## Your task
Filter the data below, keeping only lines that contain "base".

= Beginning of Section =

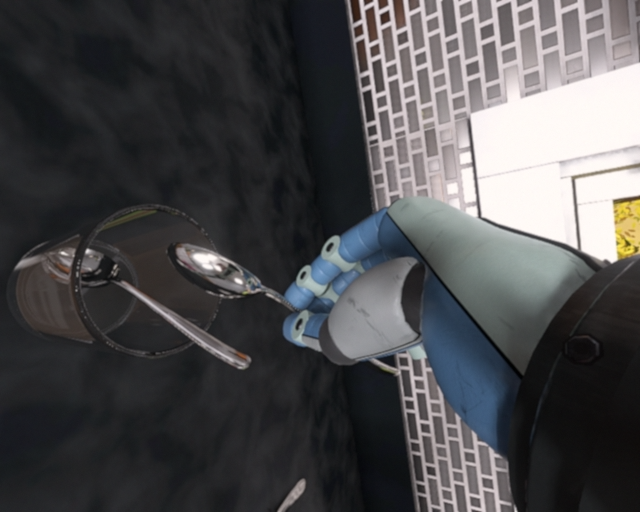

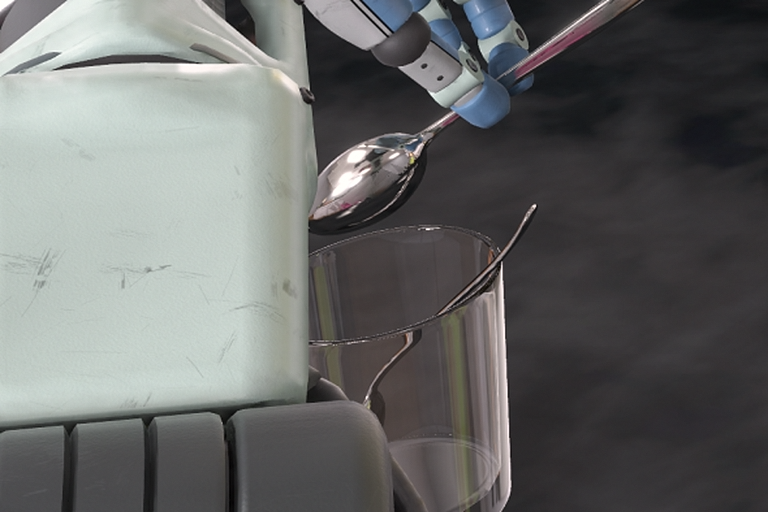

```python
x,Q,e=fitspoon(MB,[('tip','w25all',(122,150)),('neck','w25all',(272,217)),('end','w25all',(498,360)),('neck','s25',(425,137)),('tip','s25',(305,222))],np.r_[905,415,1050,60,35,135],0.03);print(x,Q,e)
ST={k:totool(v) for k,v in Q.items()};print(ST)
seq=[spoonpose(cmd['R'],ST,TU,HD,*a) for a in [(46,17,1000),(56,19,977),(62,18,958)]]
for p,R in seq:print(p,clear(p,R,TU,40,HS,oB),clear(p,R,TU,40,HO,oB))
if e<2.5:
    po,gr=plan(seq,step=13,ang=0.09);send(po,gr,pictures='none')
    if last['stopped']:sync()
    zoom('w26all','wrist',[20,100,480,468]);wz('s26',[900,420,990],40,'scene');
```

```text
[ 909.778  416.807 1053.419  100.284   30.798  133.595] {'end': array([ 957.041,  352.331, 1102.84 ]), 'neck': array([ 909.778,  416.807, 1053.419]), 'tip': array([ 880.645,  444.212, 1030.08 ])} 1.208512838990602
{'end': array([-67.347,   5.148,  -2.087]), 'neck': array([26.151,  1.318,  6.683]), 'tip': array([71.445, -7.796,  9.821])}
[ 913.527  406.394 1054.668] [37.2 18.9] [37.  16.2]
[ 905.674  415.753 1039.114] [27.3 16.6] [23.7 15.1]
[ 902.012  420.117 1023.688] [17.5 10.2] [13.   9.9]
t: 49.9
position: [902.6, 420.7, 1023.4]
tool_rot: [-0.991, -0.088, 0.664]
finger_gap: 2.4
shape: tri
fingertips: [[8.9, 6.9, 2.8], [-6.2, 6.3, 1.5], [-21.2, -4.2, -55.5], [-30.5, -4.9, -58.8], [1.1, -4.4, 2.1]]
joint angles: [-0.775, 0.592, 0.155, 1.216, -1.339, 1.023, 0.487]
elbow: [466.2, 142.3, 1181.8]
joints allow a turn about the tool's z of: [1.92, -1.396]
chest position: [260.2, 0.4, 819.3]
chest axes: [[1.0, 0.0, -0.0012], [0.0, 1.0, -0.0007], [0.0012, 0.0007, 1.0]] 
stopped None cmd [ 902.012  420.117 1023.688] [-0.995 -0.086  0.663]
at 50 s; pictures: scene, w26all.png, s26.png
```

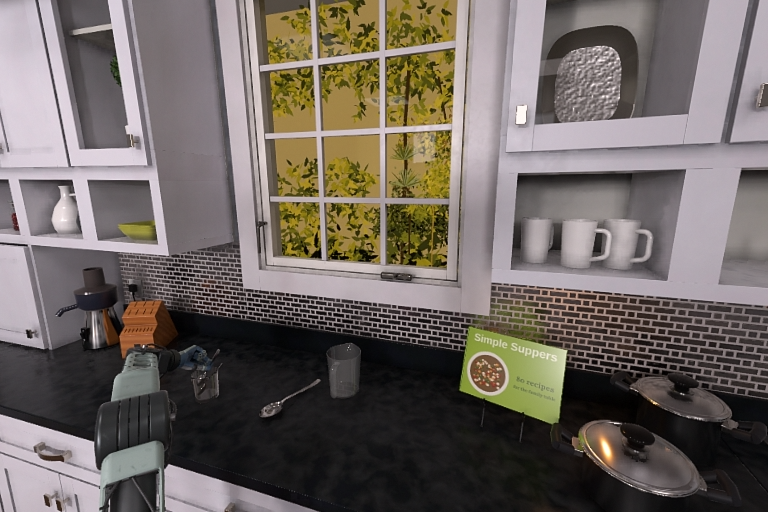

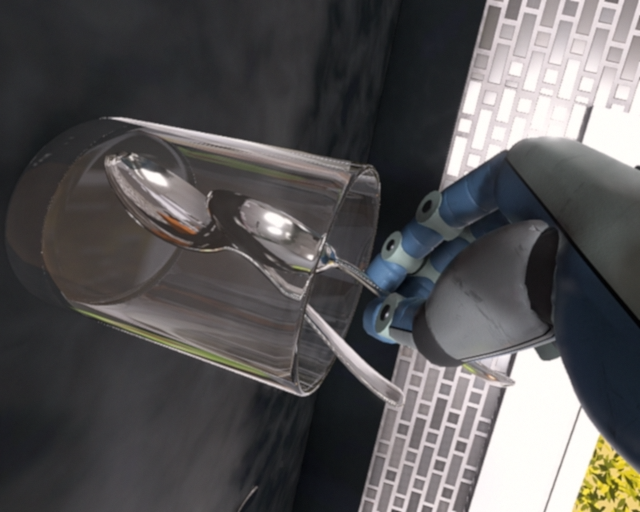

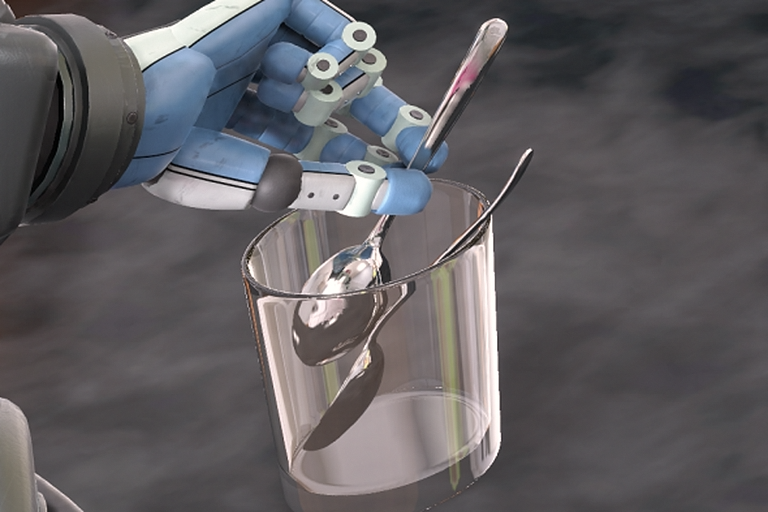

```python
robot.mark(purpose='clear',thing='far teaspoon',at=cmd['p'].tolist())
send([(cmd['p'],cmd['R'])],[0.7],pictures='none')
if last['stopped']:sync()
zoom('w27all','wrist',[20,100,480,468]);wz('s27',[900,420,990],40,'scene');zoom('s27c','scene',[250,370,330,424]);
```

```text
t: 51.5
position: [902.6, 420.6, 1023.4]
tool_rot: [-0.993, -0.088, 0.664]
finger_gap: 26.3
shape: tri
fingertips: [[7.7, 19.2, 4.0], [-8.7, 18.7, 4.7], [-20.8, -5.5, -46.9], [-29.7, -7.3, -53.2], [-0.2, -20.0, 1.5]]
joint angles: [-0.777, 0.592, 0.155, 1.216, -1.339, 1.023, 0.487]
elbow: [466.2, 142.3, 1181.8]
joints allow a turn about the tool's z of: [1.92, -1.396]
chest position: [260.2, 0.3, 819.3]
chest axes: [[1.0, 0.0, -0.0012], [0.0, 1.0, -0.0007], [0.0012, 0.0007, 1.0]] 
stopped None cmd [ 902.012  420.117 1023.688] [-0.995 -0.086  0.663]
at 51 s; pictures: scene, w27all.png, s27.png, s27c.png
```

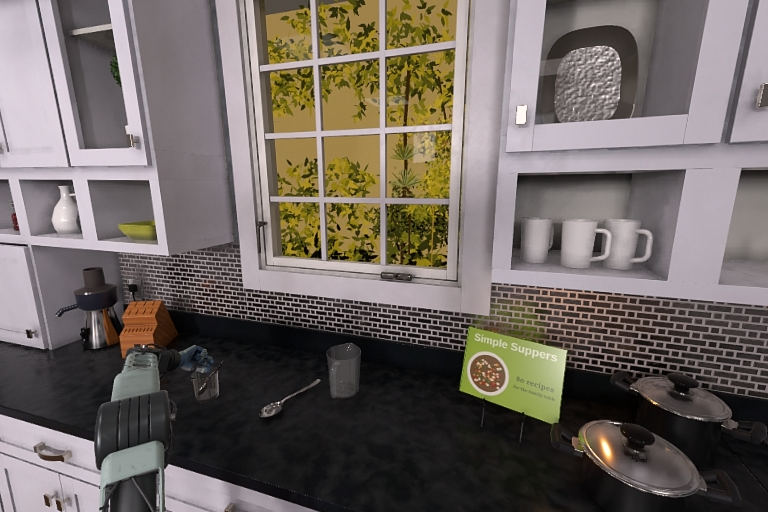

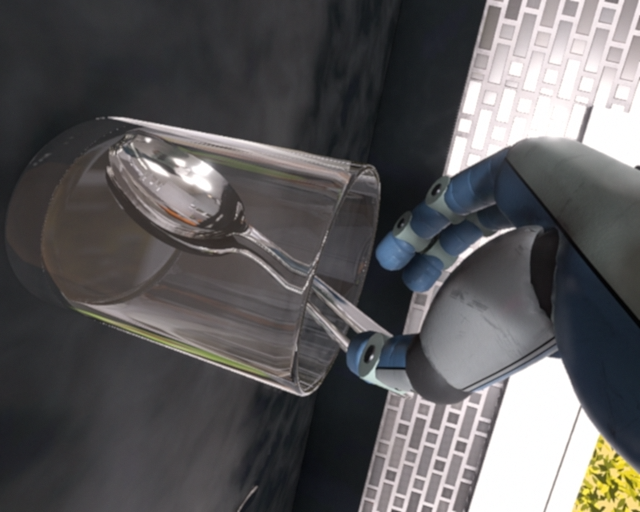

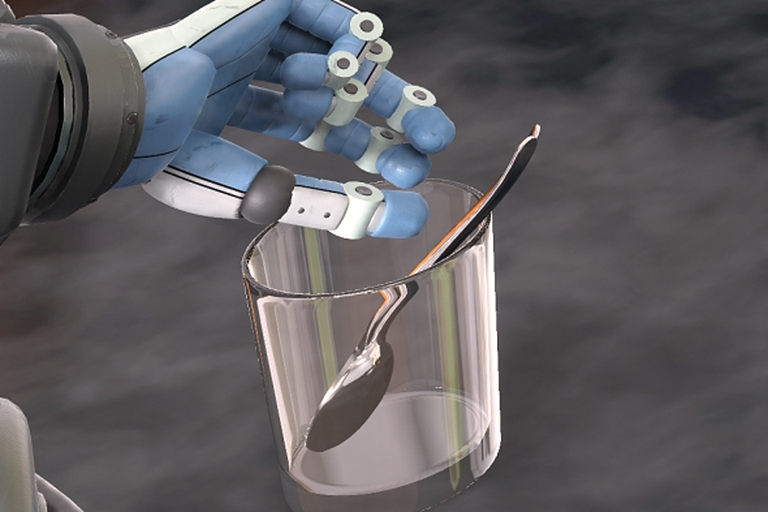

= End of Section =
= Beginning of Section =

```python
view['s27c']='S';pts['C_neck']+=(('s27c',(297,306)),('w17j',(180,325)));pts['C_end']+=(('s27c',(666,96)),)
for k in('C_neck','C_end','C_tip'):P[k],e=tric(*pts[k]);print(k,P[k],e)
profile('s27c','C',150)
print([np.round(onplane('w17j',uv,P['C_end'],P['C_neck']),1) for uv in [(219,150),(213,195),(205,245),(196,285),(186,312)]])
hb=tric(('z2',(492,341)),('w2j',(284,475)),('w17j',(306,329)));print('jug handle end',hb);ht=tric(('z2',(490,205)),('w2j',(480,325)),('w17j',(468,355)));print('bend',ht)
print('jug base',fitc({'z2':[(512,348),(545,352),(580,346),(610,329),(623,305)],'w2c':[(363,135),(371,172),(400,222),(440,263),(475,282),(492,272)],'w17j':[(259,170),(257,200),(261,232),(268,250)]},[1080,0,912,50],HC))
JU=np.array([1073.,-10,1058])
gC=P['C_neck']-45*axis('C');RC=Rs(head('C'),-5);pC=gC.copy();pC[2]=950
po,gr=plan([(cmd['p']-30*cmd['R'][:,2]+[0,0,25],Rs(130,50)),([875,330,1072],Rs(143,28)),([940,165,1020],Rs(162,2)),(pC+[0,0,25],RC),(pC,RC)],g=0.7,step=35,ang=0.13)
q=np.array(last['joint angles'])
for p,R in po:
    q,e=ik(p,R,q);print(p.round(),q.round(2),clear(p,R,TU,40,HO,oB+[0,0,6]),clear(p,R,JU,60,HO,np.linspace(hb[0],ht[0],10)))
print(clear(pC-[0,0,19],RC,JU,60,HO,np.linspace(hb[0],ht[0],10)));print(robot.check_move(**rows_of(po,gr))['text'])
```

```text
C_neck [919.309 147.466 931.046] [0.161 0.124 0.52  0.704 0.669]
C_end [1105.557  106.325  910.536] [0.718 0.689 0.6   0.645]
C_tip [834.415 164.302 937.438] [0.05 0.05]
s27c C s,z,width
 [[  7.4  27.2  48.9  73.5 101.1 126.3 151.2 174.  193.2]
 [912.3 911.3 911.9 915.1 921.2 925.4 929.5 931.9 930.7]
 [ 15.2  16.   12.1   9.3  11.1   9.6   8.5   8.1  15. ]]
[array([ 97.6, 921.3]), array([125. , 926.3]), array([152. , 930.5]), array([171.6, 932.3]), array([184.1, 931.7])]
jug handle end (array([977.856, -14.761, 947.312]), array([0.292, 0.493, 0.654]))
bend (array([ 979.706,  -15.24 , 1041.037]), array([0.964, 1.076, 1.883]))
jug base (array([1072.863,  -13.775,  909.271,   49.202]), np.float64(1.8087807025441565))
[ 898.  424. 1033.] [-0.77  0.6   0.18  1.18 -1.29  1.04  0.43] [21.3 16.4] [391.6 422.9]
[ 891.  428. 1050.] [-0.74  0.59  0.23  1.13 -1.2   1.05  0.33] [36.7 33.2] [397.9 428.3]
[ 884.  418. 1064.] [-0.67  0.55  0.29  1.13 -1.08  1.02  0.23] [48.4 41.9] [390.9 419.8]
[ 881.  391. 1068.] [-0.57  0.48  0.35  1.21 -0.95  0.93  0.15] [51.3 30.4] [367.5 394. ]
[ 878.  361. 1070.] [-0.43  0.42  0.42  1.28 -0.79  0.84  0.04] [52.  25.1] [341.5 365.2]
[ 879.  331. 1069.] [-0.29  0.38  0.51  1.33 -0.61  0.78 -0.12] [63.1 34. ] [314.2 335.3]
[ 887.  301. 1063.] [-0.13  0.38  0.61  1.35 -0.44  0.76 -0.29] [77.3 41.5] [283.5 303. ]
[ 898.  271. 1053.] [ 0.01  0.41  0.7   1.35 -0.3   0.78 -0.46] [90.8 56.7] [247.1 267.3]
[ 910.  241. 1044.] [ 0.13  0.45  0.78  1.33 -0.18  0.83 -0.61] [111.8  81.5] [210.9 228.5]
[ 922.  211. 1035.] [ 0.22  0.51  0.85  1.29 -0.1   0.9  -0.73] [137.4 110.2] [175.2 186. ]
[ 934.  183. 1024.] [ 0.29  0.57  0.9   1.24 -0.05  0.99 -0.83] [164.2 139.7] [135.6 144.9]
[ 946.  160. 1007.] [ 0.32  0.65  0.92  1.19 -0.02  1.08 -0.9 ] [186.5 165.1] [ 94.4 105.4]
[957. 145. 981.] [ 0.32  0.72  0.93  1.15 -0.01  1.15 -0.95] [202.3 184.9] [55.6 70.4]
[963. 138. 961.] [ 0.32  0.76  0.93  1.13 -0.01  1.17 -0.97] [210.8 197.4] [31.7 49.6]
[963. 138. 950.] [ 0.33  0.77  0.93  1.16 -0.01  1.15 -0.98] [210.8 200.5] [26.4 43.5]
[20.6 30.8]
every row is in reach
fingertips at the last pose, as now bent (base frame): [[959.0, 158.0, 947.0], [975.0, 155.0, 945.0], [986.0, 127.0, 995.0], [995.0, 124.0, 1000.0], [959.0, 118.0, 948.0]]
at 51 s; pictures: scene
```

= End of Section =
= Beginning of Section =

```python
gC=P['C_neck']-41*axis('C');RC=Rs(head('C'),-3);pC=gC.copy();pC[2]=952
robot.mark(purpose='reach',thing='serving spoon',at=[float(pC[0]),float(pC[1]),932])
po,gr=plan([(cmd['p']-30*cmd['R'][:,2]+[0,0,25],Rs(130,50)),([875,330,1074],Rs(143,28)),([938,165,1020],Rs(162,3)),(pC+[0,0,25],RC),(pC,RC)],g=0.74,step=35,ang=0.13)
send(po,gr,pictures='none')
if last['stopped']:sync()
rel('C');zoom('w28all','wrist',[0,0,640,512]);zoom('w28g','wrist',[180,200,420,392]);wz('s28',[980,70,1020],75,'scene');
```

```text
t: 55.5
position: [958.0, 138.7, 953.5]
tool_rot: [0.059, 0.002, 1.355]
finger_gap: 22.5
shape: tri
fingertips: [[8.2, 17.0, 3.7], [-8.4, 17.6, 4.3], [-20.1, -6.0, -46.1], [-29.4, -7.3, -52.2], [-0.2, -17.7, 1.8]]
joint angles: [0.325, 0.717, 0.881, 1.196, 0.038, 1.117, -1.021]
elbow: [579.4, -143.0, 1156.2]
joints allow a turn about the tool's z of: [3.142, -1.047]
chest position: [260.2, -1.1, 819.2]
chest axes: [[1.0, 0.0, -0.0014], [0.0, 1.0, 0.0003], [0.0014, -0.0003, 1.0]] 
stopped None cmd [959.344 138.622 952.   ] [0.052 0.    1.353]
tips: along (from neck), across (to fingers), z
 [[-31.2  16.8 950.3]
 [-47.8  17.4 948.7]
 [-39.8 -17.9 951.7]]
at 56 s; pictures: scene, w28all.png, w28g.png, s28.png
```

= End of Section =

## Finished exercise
print('jug base',fitc({'z2':[(512,348),(545,352),(580,346),(610,329),(623,305)],'w2c':[(363,135),(371,172),(400,222),(440,263),(475,282),(492,272)],'w17j':[(259,170),(257,200),(261,232),(268,250)]},[1080,0,912,50],HC))
jug base (array([1072.863,  -13.775,  909.271,   49.202]), np.float64(1.8087807025441565))
fingertips at the last pose, as now bent (base frame): [[959.0, 158.0, 947.0], [975.0, 155.0, 945.0], [986.0, 127.0, 995.0], [995.0, 124.0, 1000.0], [959.0, 118.0, 948.0]]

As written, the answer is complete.